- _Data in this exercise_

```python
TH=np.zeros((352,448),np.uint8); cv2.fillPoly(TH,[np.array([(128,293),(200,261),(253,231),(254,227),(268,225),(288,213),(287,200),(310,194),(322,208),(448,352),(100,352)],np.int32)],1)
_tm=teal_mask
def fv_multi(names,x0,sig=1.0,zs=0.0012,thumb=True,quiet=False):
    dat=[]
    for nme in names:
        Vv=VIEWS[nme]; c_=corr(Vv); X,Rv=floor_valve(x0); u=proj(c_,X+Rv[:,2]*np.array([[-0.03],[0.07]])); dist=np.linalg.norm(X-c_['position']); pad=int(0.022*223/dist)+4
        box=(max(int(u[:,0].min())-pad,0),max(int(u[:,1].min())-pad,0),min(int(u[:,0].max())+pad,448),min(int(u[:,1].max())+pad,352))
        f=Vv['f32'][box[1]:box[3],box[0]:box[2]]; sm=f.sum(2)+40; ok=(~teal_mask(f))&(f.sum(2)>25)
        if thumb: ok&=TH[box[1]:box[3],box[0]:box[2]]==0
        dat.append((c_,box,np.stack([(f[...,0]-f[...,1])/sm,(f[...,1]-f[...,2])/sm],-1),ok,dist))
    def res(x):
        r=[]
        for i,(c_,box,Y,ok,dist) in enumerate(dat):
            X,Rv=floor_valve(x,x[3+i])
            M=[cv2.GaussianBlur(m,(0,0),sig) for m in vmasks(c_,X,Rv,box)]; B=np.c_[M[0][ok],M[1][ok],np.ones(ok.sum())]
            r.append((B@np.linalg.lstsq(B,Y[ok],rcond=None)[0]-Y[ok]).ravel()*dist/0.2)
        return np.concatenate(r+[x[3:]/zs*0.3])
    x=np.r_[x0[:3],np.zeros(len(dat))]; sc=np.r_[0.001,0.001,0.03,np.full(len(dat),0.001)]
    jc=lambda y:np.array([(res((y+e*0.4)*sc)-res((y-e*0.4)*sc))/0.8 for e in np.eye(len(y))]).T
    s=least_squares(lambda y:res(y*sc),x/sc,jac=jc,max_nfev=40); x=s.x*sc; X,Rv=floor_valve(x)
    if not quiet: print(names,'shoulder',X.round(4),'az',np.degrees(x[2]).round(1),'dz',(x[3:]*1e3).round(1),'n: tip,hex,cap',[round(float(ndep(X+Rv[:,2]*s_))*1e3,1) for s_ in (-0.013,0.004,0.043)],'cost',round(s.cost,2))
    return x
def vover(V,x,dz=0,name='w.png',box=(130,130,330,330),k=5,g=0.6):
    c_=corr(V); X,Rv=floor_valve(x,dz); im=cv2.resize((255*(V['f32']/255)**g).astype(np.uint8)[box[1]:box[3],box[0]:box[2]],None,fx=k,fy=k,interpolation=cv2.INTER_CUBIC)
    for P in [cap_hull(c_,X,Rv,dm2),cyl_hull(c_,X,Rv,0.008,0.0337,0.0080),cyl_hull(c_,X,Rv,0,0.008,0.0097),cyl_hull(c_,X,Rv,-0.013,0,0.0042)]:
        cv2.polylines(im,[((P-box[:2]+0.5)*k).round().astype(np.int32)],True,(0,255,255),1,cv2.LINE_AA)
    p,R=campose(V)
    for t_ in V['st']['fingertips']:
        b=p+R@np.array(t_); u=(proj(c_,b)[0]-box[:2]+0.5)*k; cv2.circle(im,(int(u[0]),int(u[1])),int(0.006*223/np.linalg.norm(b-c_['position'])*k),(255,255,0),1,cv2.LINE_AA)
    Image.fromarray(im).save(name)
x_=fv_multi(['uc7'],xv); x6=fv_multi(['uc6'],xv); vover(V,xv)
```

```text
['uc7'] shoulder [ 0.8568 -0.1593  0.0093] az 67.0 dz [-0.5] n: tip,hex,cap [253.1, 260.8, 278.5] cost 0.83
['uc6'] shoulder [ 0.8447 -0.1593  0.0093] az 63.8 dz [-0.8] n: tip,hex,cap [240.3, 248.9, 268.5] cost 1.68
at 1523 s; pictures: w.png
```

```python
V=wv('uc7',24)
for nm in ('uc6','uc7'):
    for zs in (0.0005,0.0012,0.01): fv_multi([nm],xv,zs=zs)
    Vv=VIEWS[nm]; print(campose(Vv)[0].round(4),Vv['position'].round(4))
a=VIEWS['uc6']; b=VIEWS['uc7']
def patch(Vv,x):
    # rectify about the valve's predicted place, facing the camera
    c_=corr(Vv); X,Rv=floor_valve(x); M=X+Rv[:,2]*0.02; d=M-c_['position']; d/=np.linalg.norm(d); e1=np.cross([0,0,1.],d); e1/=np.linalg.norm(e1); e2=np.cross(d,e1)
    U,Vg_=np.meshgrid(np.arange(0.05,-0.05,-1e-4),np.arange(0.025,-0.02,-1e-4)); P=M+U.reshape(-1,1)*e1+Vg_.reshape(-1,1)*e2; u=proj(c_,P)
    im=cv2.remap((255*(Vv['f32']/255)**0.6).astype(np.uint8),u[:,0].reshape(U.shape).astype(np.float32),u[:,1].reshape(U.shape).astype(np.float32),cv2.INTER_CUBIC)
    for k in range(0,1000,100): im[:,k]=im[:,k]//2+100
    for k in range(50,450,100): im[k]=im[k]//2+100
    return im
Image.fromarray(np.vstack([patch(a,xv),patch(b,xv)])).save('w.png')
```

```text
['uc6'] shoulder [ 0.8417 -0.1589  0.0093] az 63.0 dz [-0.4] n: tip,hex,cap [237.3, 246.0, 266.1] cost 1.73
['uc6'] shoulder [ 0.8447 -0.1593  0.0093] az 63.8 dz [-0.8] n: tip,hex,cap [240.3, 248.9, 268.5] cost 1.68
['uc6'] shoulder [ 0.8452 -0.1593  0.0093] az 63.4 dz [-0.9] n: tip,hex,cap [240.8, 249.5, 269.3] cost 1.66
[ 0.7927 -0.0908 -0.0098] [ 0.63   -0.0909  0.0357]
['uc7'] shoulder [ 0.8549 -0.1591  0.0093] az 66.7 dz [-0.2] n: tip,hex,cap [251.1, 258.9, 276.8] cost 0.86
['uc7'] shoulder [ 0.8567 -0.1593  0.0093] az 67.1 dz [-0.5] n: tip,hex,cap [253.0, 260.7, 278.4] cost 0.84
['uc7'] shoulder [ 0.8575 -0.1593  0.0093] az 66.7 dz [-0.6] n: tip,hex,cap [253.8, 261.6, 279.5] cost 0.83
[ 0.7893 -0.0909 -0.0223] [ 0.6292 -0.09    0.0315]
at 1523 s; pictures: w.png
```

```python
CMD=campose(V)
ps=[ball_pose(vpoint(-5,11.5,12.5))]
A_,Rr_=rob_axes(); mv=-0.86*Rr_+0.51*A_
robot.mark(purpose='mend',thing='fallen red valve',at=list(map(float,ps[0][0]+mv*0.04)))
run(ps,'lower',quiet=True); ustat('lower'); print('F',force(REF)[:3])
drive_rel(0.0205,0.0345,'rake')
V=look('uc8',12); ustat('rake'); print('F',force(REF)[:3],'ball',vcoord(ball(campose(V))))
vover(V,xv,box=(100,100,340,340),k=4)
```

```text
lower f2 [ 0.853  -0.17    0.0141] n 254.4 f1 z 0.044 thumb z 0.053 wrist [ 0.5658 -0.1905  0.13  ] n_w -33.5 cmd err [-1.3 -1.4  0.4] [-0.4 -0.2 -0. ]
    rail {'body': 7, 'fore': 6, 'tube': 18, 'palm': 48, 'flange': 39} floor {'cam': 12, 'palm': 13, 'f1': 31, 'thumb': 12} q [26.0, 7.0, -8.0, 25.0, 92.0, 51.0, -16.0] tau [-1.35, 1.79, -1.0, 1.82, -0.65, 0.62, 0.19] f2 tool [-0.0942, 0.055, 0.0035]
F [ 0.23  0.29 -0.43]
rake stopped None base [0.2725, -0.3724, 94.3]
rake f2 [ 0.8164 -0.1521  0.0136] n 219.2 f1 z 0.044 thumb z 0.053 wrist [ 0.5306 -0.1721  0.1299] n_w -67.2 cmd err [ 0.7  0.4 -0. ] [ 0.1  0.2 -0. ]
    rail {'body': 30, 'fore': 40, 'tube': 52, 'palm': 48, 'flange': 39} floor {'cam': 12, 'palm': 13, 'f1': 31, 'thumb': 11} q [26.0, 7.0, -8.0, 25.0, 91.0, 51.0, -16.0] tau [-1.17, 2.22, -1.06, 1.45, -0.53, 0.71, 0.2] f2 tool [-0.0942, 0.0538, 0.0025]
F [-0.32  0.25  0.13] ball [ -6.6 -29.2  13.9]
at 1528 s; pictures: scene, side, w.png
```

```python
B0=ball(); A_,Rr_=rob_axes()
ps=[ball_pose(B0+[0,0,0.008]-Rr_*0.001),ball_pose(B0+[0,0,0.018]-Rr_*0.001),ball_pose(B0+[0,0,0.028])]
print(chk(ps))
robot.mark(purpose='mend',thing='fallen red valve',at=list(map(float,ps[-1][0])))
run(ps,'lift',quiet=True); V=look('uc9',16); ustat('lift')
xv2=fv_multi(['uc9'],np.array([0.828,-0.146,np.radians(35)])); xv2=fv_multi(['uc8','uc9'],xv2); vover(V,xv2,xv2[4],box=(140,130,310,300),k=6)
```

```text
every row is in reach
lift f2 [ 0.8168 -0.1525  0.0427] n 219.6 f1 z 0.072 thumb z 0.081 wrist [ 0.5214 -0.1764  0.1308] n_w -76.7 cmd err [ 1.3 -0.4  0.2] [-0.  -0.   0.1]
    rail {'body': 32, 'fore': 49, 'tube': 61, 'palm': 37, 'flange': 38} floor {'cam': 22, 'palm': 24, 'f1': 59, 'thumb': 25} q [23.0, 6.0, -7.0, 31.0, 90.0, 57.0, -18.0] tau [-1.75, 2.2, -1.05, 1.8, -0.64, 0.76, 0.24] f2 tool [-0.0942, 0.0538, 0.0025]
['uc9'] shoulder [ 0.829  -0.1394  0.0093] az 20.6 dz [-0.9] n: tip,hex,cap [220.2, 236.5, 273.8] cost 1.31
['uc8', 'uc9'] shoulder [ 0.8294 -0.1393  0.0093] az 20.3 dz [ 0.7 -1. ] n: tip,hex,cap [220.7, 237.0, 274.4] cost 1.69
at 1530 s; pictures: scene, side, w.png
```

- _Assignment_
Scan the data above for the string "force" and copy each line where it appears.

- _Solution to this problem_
run(ps,'lower',quiet=True); ustat('lower'); print('F',force(REF)[:3])
V=look('uc8',12); ustat('rake'); print('F',force(REF)[:3],'ball',vcoord(ball(campose(V))))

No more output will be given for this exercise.